Economists point to the huge depreciation of local currency Taka, restrictions on import, mismanagement of monetary policy and dormant public development activities as factors affecting investment.

They also argue that the failure to achieve quality outcomes from public investment is dampening expectations of higher local and foreign investment in the country.

A Financial Express analysis found that a splurge on public investment, particularly in infrastructure megaprojects, has failed to stimulate private investment over the years. As a result, the ratio has remained on a steep downward trend for the past three years.

The latest data of the Bangladesh Bureau of Statistics (BBS) shows that while gross domestic product (GDP) growth is estimated to have seen a slight rebound in the current fiscal year (FY) 2023-24 compared to FY 2022-23, the investment-to-GDP ratio remains low.

The Bangladesh economy grew at a rate of 5.89 per cent in the current FY 2024, recovering from a fall to 5.78 per cent in FY 2023 due to the economic downturn.

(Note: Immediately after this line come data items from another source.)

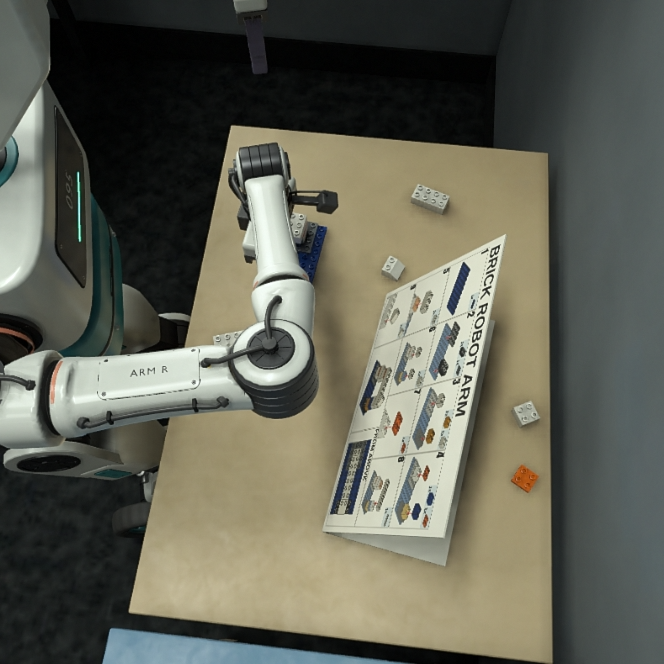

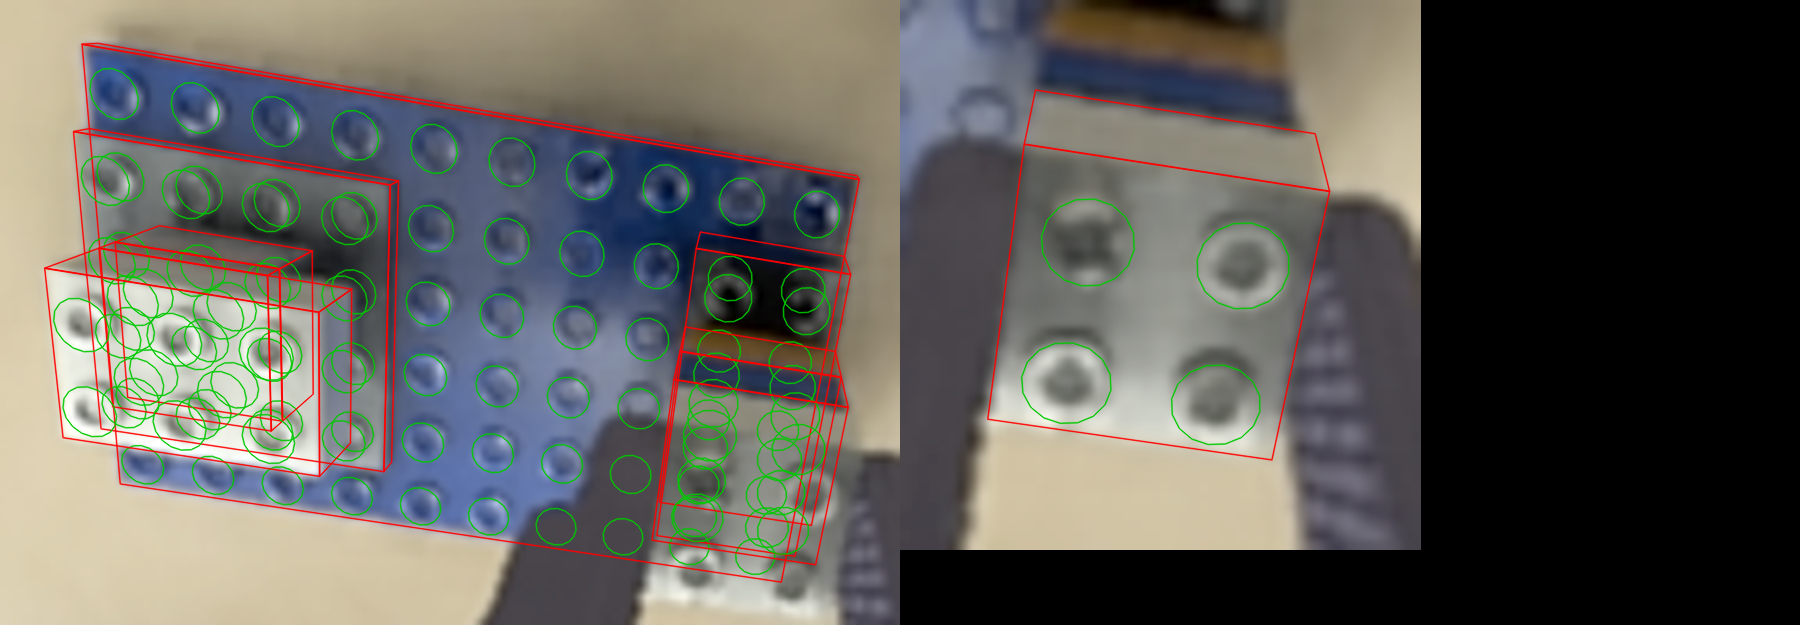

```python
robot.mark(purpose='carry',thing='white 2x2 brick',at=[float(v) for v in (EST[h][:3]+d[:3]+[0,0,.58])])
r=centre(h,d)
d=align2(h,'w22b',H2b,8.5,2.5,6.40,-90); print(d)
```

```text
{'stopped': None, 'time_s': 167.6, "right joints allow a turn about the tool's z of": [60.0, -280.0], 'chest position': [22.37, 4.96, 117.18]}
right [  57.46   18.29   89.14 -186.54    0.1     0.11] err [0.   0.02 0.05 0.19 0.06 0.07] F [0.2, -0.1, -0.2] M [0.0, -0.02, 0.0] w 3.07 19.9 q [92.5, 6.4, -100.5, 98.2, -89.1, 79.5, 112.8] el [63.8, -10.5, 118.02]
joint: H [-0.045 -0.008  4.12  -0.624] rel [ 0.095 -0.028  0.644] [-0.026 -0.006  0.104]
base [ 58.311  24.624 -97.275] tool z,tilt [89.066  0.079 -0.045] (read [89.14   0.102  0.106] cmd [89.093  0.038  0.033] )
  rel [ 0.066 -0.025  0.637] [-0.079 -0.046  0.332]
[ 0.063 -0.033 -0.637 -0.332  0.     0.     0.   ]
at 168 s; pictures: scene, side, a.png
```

Latest BBS data shows that the investment-to-GDP ratio in the current FY 2024 is estimated at 30.98 per cent, which is almost identical to the 30.95 per cent recorded in FY 2023.

The FE analysis shows that public and private sector investments have behaved inversely over the years, leading to a lower overall investment trend.

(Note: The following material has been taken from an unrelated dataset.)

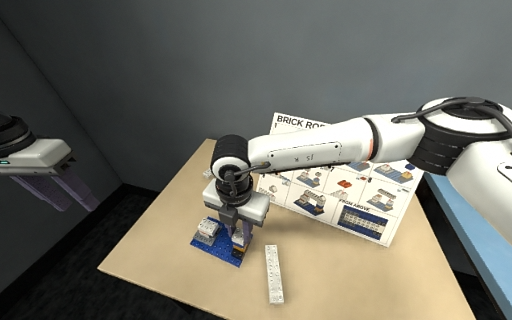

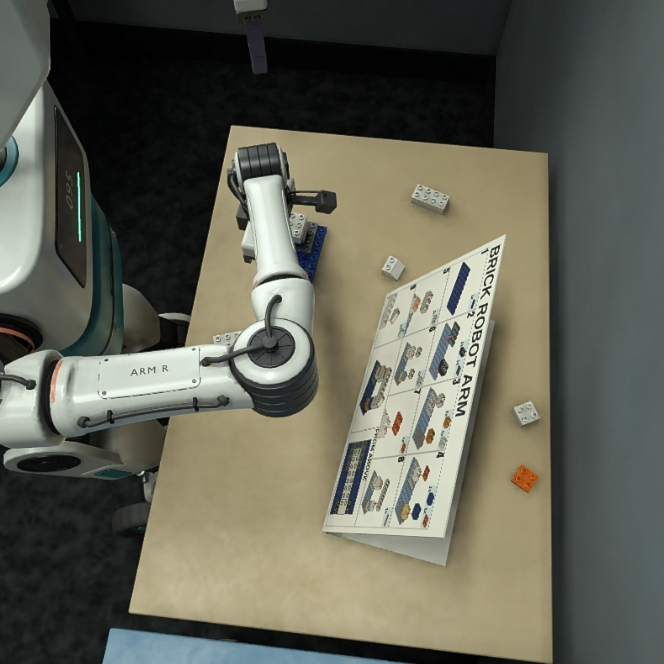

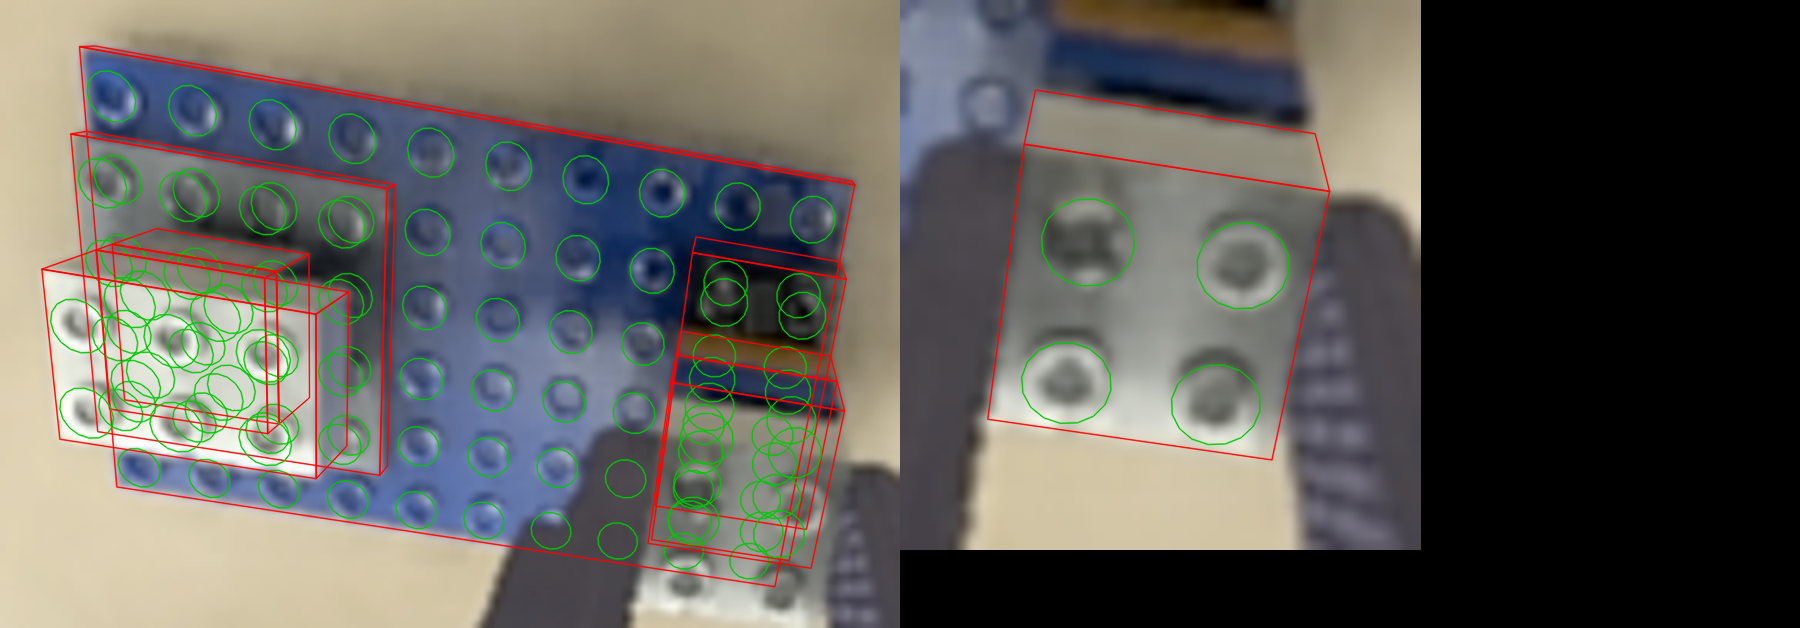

Usually, when public investment in infrastructure and social services increases, the investment climate improves, attracting local and foreign investors.

However, the government's incremental public investment-to-GDP ratio has yet to reach the much-anticipated level.

The FE analysis found that public investment compared to GDP has been rising year-on-year since FY 2016.

The public investment-to-GDP ratio for infrastructure and social services rose from 6.96 per cent in FY 2019 to 7.29 per cent in FY 2020, 7.32 per cent in FY 2021, and 7.53 per cent in FY 2022.

However, the public investment-to-GDP ratio dipped to 6.77 per cent in FY 2023 before rebounding to 7.47 per cent in FY 2024.

In contrast, private investment-to-GDP ratio has followed a downward trend over the past few years.

The private investment-to-GDP ratio stood at 25.25 in FY 2019. It then fell sharply to 20.24 in pandemic-troubled FY 2020 and then to 23.70 in FY 2021, BBS data shows.

There was a slight recovery in FY 2022 to 24.51 per cent, but the ratio has since started to decline again. The latest BBS figures show it was recorded at 24.18 per cent in FY 2023 and 23.51 per cent in the current FY 2024.

Dhaka University economics Professor and South Asian Network on Economic Modeling (SANEM) Executive Director Dr Selim Raihan told the FE that the incremental public investment has clearly failed to attract investment from both domestic and foreign sources.

"Usually, higher public investment crowds in private investment," Dr Raihan said. "But Bangladesh's investment trajectory is behaving differently. This raises serious questions about the quality of public investments."

While the completion of megaprojects may lead to some environmental and climatic improvements, Dr Raihan said these projects remain unfinished for many years, with rising costs and time delays.

Besides, import restrictions, taka depreciation, higher inflationary pressures and weak monetary policy implementation have also adversely affected investment in Bangladesh, the economics professor added.

Former World Bank lead economist Dr Zahid Hussain agrees that a lack of quality public investment is frustrating improvement in the country's investment climate.

And the incremental public investment is failing to lift the overall investment-to-GDP ratio in Bangladesh, he added.